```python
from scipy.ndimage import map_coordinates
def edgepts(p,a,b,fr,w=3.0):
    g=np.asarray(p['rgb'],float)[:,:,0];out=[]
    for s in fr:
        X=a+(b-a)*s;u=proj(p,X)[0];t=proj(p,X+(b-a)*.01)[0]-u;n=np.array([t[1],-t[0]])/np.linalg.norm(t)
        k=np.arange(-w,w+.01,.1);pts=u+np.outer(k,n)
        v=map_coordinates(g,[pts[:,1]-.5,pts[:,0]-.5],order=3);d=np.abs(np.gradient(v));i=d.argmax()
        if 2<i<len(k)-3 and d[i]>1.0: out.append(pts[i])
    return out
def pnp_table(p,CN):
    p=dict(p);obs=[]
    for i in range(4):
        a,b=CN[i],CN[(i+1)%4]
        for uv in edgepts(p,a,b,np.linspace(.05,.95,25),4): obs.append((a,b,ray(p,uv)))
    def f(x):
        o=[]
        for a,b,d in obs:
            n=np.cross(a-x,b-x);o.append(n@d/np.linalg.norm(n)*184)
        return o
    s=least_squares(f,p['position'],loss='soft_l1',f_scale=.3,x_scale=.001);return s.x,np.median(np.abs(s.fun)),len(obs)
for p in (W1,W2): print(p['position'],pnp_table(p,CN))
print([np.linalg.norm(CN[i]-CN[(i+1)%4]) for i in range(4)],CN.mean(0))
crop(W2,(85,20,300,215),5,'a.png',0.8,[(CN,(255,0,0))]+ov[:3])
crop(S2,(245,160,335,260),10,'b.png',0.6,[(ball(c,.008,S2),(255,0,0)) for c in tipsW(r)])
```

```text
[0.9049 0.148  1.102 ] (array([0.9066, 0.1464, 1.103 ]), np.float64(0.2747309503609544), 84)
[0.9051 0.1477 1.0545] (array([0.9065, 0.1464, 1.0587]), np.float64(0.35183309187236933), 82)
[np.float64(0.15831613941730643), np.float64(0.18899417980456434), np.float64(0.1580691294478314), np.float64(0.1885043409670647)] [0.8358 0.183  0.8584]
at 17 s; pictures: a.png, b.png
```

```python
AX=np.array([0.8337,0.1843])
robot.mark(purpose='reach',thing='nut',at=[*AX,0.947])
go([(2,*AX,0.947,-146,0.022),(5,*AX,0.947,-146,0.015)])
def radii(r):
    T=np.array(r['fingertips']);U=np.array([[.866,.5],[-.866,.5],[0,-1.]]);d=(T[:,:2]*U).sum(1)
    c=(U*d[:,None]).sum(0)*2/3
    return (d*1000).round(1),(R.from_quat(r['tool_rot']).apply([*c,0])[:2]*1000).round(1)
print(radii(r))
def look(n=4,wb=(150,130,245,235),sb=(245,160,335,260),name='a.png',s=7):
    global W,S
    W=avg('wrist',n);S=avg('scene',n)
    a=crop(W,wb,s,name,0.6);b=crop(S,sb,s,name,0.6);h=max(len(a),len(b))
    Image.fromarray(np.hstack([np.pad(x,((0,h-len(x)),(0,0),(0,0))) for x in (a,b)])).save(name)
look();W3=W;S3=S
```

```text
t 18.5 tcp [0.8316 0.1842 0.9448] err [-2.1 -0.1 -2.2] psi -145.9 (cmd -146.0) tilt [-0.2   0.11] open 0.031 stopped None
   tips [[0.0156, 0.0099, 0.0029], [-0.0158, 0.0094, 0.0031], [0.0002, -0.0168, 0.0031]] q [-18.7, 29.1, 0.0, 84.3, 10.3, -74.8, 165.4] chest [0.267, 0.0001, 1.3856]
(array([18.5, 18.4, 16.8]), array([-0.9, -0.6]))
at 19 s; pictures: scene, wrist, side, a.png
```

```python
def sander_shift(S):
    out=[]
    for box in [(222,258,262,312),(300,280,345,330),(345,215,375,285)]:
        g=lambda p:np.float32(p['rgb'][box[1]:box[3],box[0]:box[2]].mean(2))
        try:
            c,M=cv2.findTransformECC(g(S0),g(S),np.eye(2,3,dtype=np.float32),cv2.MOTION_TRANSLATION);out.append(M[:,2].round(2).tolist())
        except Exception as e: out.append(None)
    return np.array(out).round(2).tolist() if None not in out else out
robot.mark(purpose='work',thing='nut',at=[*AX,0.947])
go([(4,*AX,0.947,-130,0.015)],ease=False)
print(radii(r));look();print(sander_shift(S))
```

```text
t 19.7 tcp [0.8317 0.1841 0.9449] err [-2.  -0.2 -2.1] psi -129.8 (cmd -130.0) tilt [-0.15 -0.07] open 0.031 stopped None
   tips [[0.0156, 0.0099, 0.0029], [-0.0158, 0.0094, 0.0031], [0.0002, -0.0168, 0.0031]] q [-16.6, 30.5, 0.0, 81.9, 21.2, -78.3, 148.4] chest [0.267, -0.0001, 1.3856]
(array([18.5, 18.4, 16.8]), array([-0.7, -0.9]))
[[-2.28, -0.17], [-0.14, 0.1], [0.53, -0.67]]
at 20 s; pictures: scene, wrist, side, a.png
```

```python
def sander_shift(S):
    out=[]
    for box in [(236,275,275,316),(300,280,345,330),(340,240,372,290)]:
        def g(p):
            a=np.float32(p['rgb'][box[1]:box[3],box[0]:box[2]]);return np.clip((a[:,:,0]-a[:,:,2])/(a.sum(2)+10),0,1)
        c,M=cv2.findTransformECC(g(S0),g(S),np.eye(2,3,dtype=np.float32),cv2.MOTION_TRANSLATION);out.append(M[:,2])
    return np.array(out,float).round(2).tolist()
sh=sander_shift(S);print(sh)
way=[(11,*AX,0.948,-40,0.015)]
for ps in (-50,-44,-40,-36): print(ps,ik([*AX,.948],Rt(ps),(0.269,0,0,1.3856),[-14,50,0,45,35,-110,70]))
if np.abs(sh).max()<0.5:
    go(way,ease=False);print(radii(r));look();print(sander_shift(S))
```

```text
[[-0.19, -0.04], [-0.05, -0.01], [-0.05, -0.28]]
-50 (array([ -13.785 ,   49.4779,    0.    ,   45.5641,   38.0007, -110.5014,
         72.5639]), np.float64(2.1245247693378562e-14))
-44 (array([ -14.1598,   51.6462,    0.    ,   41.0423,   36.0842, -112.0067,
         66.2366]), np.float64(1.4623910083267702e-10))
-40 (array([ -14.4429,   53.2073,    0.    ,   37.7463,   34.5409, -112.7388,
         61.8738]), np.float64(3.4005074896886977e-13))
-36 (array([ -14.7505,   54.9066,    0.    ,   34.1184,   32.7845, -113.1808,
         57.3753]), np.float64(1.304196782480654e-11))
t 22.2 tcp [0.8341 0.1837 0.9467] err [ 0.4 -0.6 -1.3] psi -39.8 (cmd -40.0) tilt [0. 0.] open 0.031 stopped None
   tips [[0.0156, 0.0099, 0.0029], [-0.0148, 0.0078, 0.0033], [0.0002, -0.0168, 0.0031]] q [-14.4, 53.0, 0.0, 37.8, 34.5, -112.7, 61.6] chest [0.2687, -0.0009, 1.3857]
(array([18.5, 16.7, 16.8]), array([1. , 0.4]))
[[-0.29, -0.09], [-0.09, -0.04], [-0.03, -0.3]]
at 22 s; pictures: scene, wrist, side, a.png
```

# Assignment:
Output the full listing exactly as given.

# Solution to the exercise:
```python
from scipy.ndimage import map_coordinates
def edgepts(p,a,b,fr,w=3.0):
    g=np.asarray(p['rgb'],float)[:,:,0];out=[]
    for s in fr:
        X=a+(b-a)*s;u=proj(p,X)[0];t=proj(p,X+(b-a)*.01)[0]-u;n=np.array([t[1],-t[0]])/np.linalg.norm(t)
        k=np.arange(-w,w+.01,.1);pts=u+np.outer(k,n)
        v=map_coordinates(g,[pts[:,1]-.5,pts[:,0]-.5],order=3);d=np.abs(np.gradient(v));i=d.argmax()
        if 2<i<len(k)-3 and d[i]>1.0: out.append(pts[i])
    return out
def pnp_table(p,CN):
    p=dict(p);obs=[]
    for i in range(4):
        a,b=CN[i],CN[(i+1)%4]
        for uv in edgepts(p,a,b,np.linspace(.05,.95,25),4): obs.append((a,b,ray(p,uv)))
    def f(x):
        o=[]
        for a,b,d in obs:
            n=np.cross(a-x,b-x);o.append(n@d/np.linalg.norm(n)*184)
        return o
    s=least_squares(f,p['position'],loss='soft_l1',f_scale=.3,x_scale=.001);return s.x,np.median(np.abs(s.fun)),len(obs)
for p in (W1,W2): print(p['position'],pnp_table(p,CN))
print([np.linalg.norm(CN[i]-CN[(i+1)%4]) for i in range(4)],CN.mean(0))
crop(W2,(85,20,300,215),5,'a.png',0.8,[(CN,(255,0,0))]+ov[:3])
crop(S2,(245,160,335,260),10,'b.png',0.6,[(ball(c,.008,S2),(255,0,0)) for c in tipsW(r)])
```

```text
[0.9049 0.148  1.102 ] (array([0.9066, 0.1464, 1.103 ]), np.float64(0.2747309503609544), 84)
[0.9051 0.1477 1.0545] (array([0.9065, 0.1464, 1.0587]), np.float64(0.35183309187236933), 82)
[np.float64(0.15831613941730643), np.float64(0.18899417980456434), np.float64(0.1580691294478314), np.float64(0.1885043409670647)] [0.8358 0.183  0.8584]
at 17 s; pictures: a.png, b.png
```

```python
AX=np.array([0.8337,0.1843])
robot.mark(purpose='reach',thing='nut',at=[*AX,0.947])
go([(2,*AX,0.947,-146,0.022),(5,*AX,0.947,-146,0.015)])
def radii(r):
    T=np.array(r['fingertips']);U=np.array([[.866,.5],[-.866,.5],[0,-1.]]);d=(T[:,:2]*U).sum(1)
    c=(U*d[:,None]).sum(0)*2/3
    return (d*1000).round(1),(R.from_quat(r['tool_rot']).apply([*c,0])[:2]*1000).round(1)
print(radii(r))
def look(n=4,wb=(150,130,245,235),sb=(245,160,335,260),name='a.png',s=7):
    global W,S
    W=avg('wrist',n);S=avg('scene',n)
    a=crop(W,wb,s,name,0.6);b=crop(S,sb,s,name,0.6);h=max(len(a),len(b))
    Image.fromarray(np.hstack([np.pad(x,((0,h-len(x)),(0,0),(0,0))) for x in (a,b)])).save(name)
look();W3=W;S3=S
```

```text
t 18.5 tcp [0.8316 0.1842 0.9448] err [-2.1 -0.1 -2.2] psi -145.9 (cmd -146.0) tilt [-0.2   0.11] open 0.031 stopped None
   tips [[0.0156, 0.0099, 0.0029], [-0.0158, 0.0094, 0.0031], [0.0002, -0.0168, 0.0031]] q [-18.7, 29.1, 0.0, 84.3, 10.3, -74.8, 165.4] chest [0.267, 0.0001, 1.3856]
(array([18.5, 18.4, 16.8]), array([-0.9, -0.6]))
at 19 s; pictures: scene, wrist, side, a.png
```

```python
def sander_shift(S):
    out=[]
    for box in [(222,258,262,312),(300,280,345,330),(345,215,375,285)]:
        g=lambda p:np.float32(p['rgb'][box[1]:box[3],box[0]:box[2]].mean(2))
        try:
            c,M=cv2.findTransformECC(g(S0),g(S),np.eye(2,3,dtype=np.float32),cv2.MOTION_TRANSLATION);out.append(M[:,2].round(2).tolist())
        except Exception as e: out.append(None)
    return np.array(out).round(2).tolist() if None not in out else out
robot.mark(purpose='work',thing='nut',at=[*AX,0.947])
go([(4,*AX,0.947,-130,0.015)],ease=False)
print(radii(r));look();print(sander_shift(S))
```

```text
t 19.7 tcp [0.8317 0.1841 0.9449] err [-2.  -0.2 -2.1] psi -129.8 (cmd -130.0) tilt [-0.15 -0.07] open 0.031 stopped None
   tips [[0.0156, 0.0099, 0.0029], [-0.0158, 0.0094, 0.0031], [0.0002, -0.0168, 0.0031]] q [-16.6, 30.5, 0.0, 81.9, 21.2, -78.3, 148.4] chest [0.267, -0.0001, 1.3856]
(array([18.5, 18.4, 16.8]), array([-0.7, -0.9]))
[[-2.28, -0.17], [-0.14, 0.1], [0.53, -0.67]]
at 20 s; pictures: scene, wrist, side, a.png
```

```python
def sander_shift(S):
    out=[]
    for box in [(236,275,275,316),(300,280,345,330),(340,240,372,290)]:
        def g(p):
            a=np.float32(p['rgb'][box[1]:box[3],box[0]:box[2]]);return np.clip((a[:,:,0]-a[:,:,2])/(a.sum(2)+10),0,1)
        c,M=cv2.findTransformECC(g(S0),g(S),np.eye(2,3,dtype=np.float32),cv2.MOTION_TRANSLATION);out.append(M[:,2])
    return np.array(out,float).round(2).tolist()
sh=sander_shift(S);print(sh)
way=[(11,*AX,0.948,-40,0.015)]
for ps in (-50,-44,-40,-36): print(ps,ik([*AX,.948],Rt(ps),(0.269,0,0,1.3856),[-14,50,0,45,35,-110,70]))
if np.abs(sh).max()<0.5:
    go(way,ease=False);print(radii(r));look();print(sander_shift(S))
```

```text
[[-0.19, -0.04], [-0.05, -0.01], [-0.05, -0.28]]
-50 (array([ -13.785 ,   49.4779,    0.    ,   45.5641,   38.0007, -110.5014,
         72.5639]), np.float64(2.1245247693378562e-14))
-44 (array([ -14.1598,   51.6462,    0.    ,   41.0423,   36.0842, -112.0067,
         66.2366]), np.float64(1.4623910083267702e-10))
-40 (array([ -14.4429,   53.2073,    0.    ,   37.7463,   34.5409, -112.7388,
         61.8738]), np.float64(3.4005074896886977e-13))
-36 (array([ -14.7505,   54.9066,    0.    ,   34.1184,   32.7845, -113.1808,
         57.3753]), np.float64(1.304196782480654e-11))
t 22.2 tcp [0.8341 0.1837 0.9467] err [ 0.4 -0.6 -1.3] psi -39.8 (cmd -40.0) tilt [0. 0.] open 0.031 stopped None
   tips [[0.0156, 0.0099, 0.0029], [-0.0148, 0.0078, 0.0033], [0.0002, -0.0168, 0.0031]] q [-14.4, 53.0, 0.0, 37.8, 34.5, -112.7, 61.6] chest [0.2687, -0.0009, 1.3857]
(array([18.5, 16.7, 16.8]), array([1. , 0.4]))
[[-0.29, -0.09], [-0.09, -0.04], [-0.03, -0.3]]
at 22 s; pictures: scene, wrist, side, a.png
```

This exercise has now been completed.